And it’s still being reviewed.
Here’s an excerpt:
If you’re one of those who like to imagine elegant solutions to the world’s ills, especially when they transcend or obliterate old dichotomies, you’ll love William McDonough and Michael Braungart’s “Cradle to Cradle: Remaking the Way We Make Things” (North Point Press, 2002).
Architect McDonough and chemist Braungart envision a world where we’ve eliminated the concept of waste, where garbage becomes “food” and sewage becomes drinking water, where we use technological materials over and over, endlessly, and regulatory agencies are fading memories — a world that celebrates abundant diversity, with nothing lost.
We live in a closed system, consisting of mass (the Earth) and energy (the sun). Nothing enters or exits this system except heat and the occasional meteorite. So you can’t throw anything away because there is no away. On Earth we’re all downstream.
Currently in the U.S. more than 90 percent of extracted materials used to make durable goods become waste almost immediately. A study of household contaminants showed concentrations of cancer-causing chemicals greater than in a Superfund site. One product the authors tested had “138 known or suspected hazardous ingredients.”
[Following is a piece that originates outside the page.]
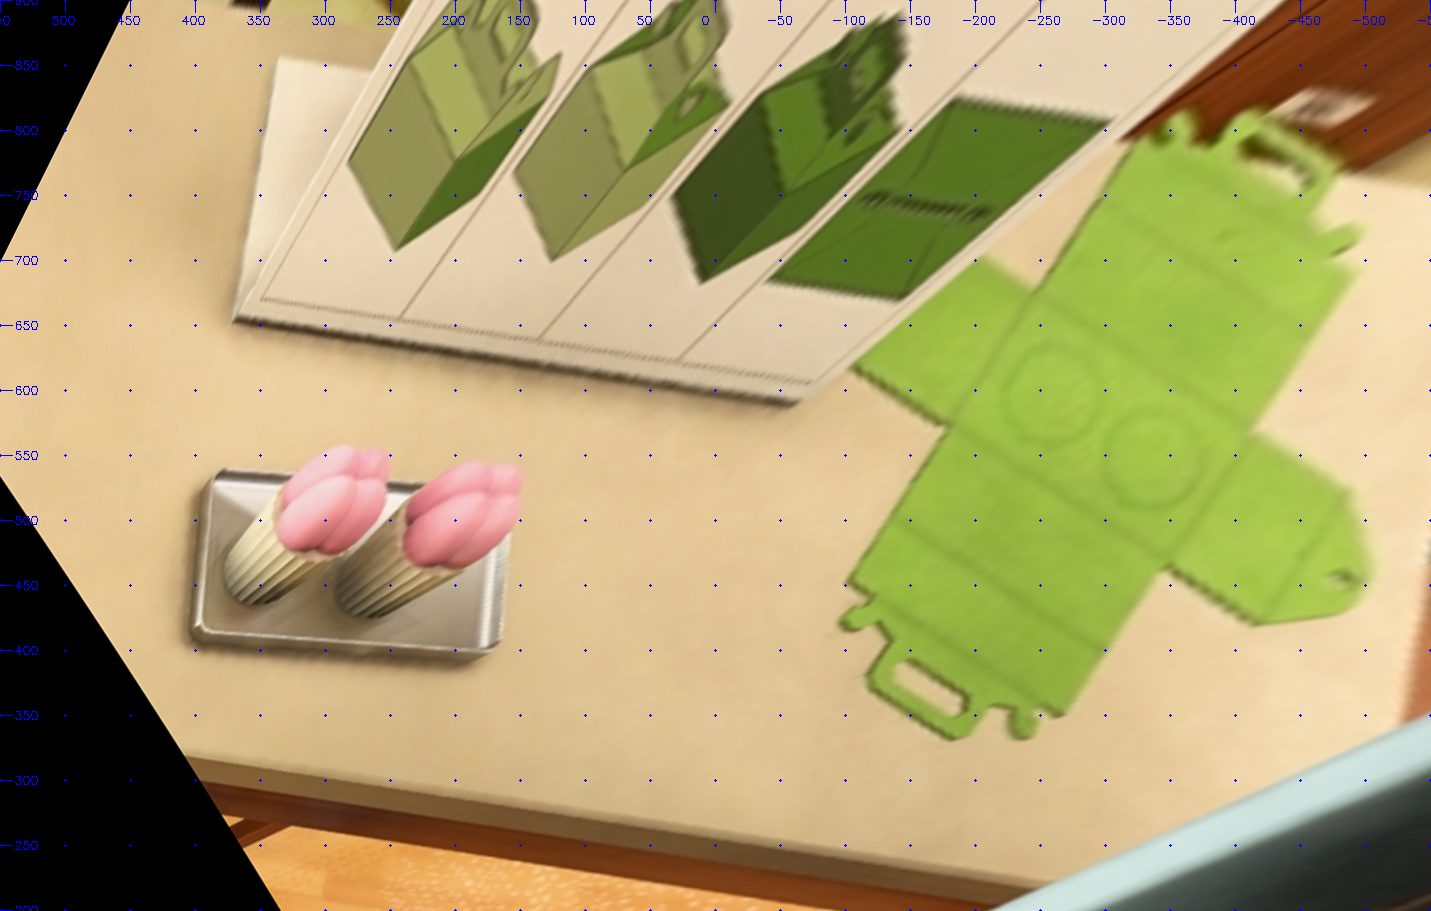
These contribute to “intergenerational remote tyranny” — visiting the sins of the fathers on the heads of the children. But what if children’s health and prosperity, now and in the future, were the standard for all our activities?
Current solutions are often negative. Imagine telling your dinner guests, “The food you’re about to eat contains no arsenic.” Industry and the environment are cast as irreconcilable antagonists. “Eco-efficiency” — adding value to a good or service using fewer resources and creating less pollution — may result in a slow death for nature, since even tiny amounts of pollution can be devastating over time.
Too often environmentalists tell us what not to do — minimize, avoid, reduce, sacrifice. The authors want positive solutions. We have regulations, but “ultimately a regulation is a signal of a design failure.” Industry could be so safe, effective, enriching and intelligent that we need not fence it off from other human activities.
Let’s have disassembly, as well as assembly plants. Let’s design products with composting and reincarnation in mind, so they’re positives for both biological and technical metabolisms.
The world evolved by creating diverse and abundant ways to capture the sun’s energy — an energy thousands of times greater than our needs. So let’s try to see every being, including industries, connected to and contributing to the whole in positive ways, beginning with a connection to local material and energy flows, customs, needs and tastes.
To guide us, the authors present a triangular “fractual” — a figure whose parts are identical versions of each other — with ecology (sustainability), equity (human fairness) and economics (profit) at the apices — and invite us to consider all three equally at the outset of any project.
Does this sound utopian? Their examples don’t — buildings cooled and heated with pressure, that invite exchanges with nature, ancient wind towers that air condition without power input, small efficient windmills, less damaging to wildlife, dish soap shipped as pellets (liquid is available locally). They describe edible fabrics, “nutrivehicles” that store water and CO2, with tires that capture harmful particles. Or how about $35 million saved by Ford in stormwater treatment using grass-covered roofs, wetlands and swales, or packaging designed to last the product’s lifetime, but no longer?